Segundo Wood, o mundo caminha para um “choque de produtividade” impulsionado por IA, robótica e outras tecnologias exponenciais. Esse movimento, afirma, tende a reduzir drasticamente custos, aumentar a eficiência das empresas e pressionar preços para baixo, gerando o que ela chamou de “caos deflacionário”.
“Se essas tecnologias são tão deflacionárias, vai ser difícil para o mundo tradicional — acostumado a 2% ou 3% de inflação — se ajustar”, disse Wood. “Eles terão que abraçar essas tecnologias mais rápido do que esperam.”
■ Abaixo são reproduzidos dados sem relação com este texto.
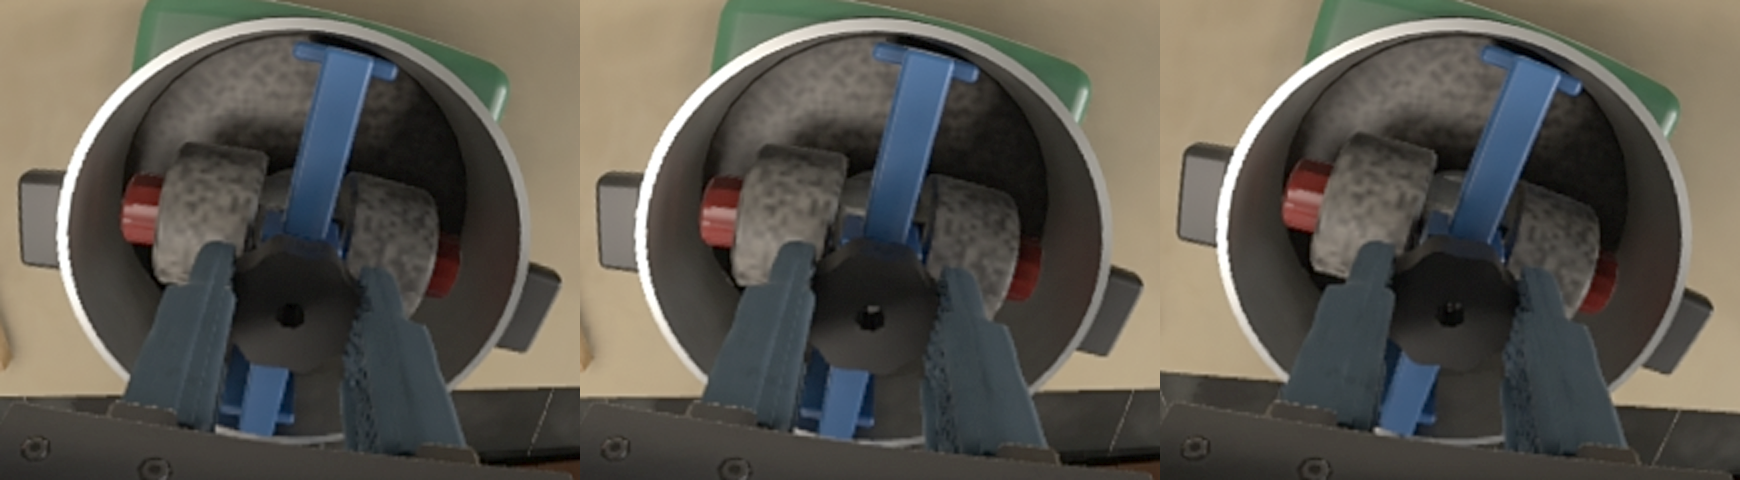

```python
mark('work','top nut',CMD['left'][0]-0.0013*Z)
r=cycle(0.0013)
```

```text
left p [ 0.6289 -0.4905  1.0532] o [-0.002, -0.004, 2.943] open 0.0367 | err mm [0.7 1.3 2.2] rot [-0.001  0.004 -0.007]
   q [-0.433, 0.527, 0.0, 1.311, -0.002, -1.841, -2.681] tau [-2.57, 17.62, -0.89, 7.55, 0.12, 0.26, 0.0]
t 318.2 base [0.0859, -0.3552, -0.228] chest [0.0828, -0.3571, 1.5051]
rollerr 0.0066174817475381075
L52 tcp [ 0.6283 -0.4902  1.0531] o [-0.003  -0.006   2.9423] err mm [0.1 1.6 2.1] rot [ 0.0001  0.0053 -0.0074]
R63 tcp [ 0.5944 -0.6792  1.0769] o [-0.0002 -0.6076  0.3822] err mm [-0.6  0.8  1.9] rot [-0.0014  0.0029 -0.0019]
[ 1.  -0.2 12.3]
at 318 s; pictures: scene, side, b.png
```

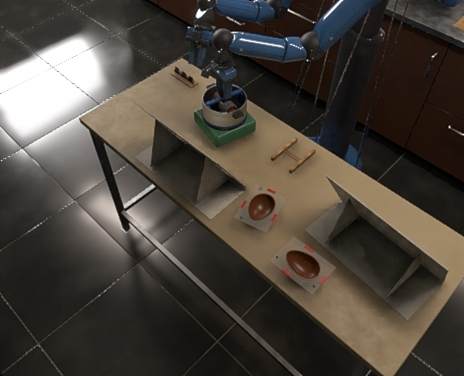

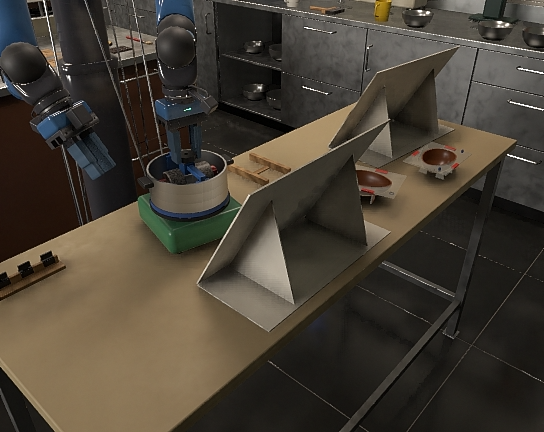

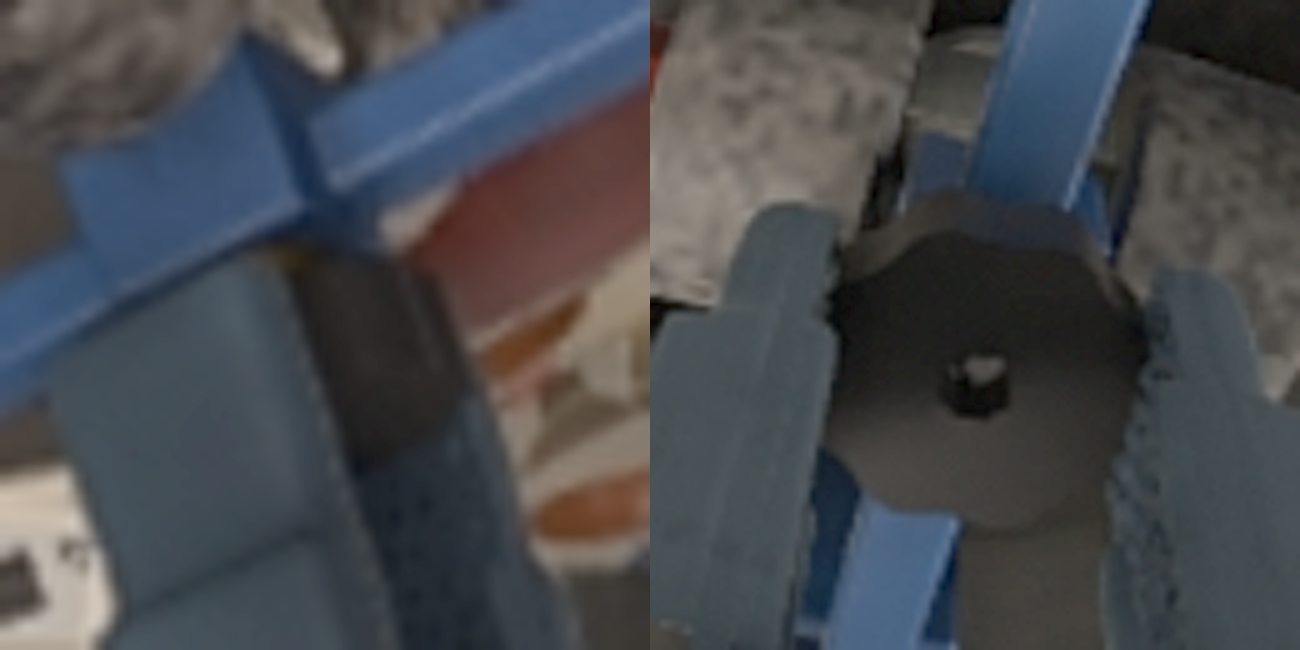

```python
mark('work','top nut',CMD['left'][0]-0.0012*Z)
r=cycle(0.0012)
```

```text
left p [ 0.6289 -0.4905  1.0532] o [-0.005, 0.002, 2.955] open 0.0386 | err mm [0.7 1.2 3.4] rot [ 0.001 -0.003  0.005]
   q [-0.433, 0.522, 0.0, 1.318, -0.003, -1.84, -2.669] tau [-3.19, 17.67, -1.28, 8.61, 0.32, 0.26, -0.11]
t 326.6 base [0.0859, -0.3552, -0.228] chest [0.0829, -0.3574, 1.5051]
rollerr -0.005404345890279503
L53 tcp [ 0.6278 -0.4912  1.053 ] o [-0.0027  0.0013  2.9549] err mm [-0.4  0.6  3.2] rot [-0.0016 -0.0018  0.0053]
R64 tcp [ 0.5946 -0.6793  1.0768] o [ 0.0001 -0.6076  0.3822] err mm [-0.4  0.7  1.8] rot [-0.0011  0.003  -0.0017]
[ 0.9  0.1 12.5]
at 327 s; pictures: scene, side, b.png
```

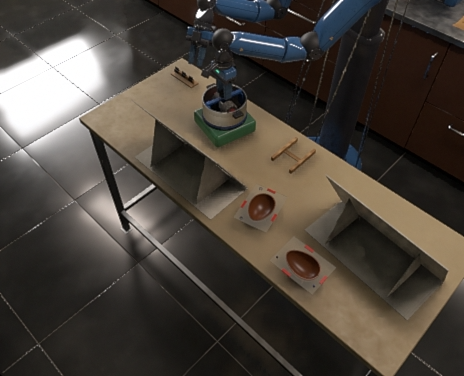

Para a executiva, essa deflação não virá de uma recessão profunda ou colapso econômico, mas de ganhos reais de eficiência. Ela citou dados que mostram que os custos de treinamento de modelos de inteligência artificial vêm caindo cerca de 75% ao ano, enquanto os custos de inferência, o processamento necessário para gerar respostas, recuam até 98% anualmente.
O resultado, segundo Wood, é uma economia capaz de produzir mais com menos insumos, pressionando preços para baixo.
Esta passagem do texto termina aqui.